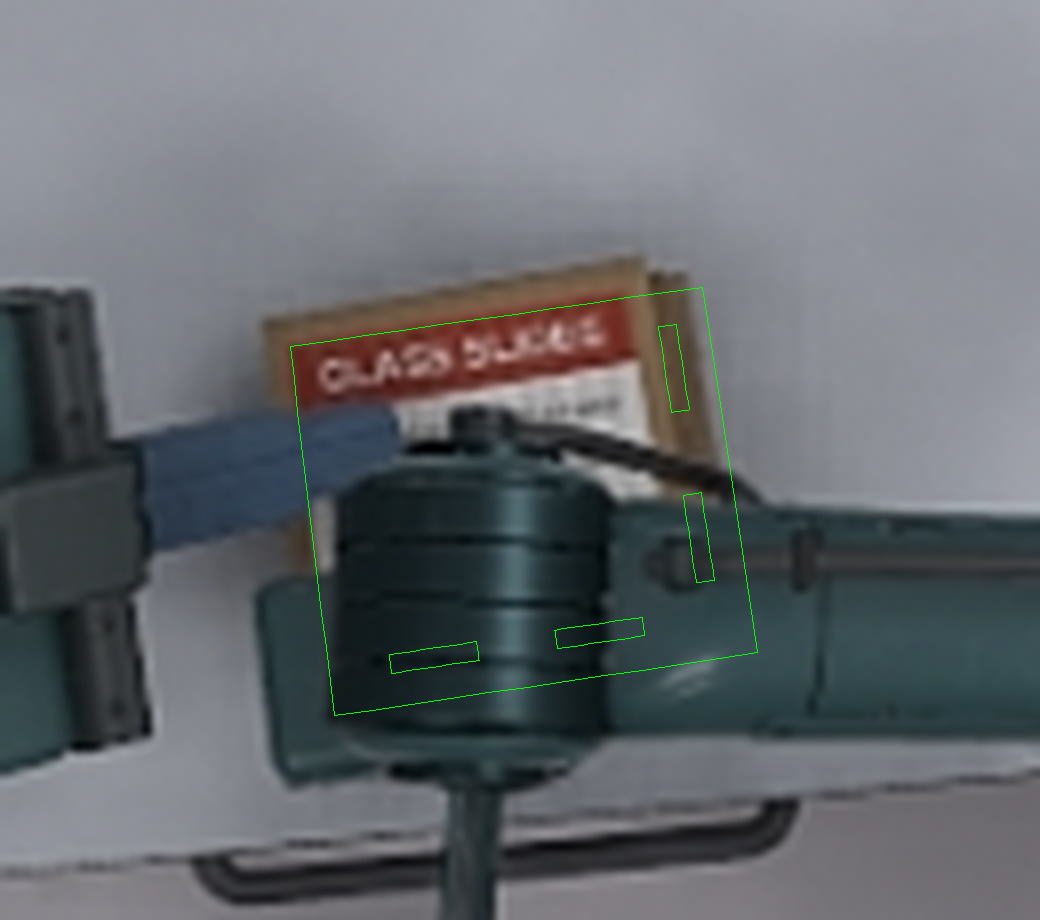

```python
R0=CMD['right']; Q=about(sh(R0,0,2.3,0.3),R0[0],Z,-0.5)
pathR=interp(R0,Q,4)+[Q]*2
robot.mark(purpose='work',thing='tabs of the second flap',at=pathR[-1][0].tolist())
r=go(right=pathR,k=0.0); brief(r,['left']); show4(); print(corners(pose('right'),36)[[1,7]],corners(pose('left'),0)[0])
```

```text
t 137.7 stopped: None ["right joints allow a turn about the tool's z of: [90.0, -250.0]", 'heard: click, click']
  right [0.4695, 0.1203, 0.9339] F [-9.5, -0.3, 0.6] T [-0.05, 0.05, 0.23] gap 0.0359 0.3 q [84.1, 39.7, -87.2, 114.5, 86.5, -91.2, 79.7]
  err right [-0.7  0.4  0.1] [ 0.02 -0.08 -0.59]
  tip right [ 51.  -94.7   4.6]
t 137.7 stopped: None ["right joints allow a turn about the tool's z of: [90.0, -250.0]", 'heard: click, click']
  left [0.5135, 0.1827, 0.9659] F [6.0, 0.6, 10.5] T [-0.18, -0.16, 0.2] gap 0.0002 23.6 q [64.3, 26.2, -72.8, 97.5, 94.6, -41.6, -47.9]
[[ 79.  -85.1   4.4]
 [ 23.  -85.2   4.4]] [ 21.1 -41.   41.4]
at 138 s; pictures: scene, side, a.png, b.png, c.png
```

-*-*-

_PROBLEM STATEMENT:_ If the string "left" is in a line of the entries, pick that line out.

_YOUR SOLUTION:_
r=go(right=pathR,k=0.0); brief(r,['left']); show4(); print(corners(pose('right'),36)[[1,7]],corners(pose('left'),0)[0])
  left [0.5135, 0.1827, 0.9659] F [6.0, 0.6, 10.5] T [-0.18, -0.16, 0.2] gap 0.0002 23.6 q [64.3, 26.2, -72.8, 97.5, 94.6, -41.6, -47.9]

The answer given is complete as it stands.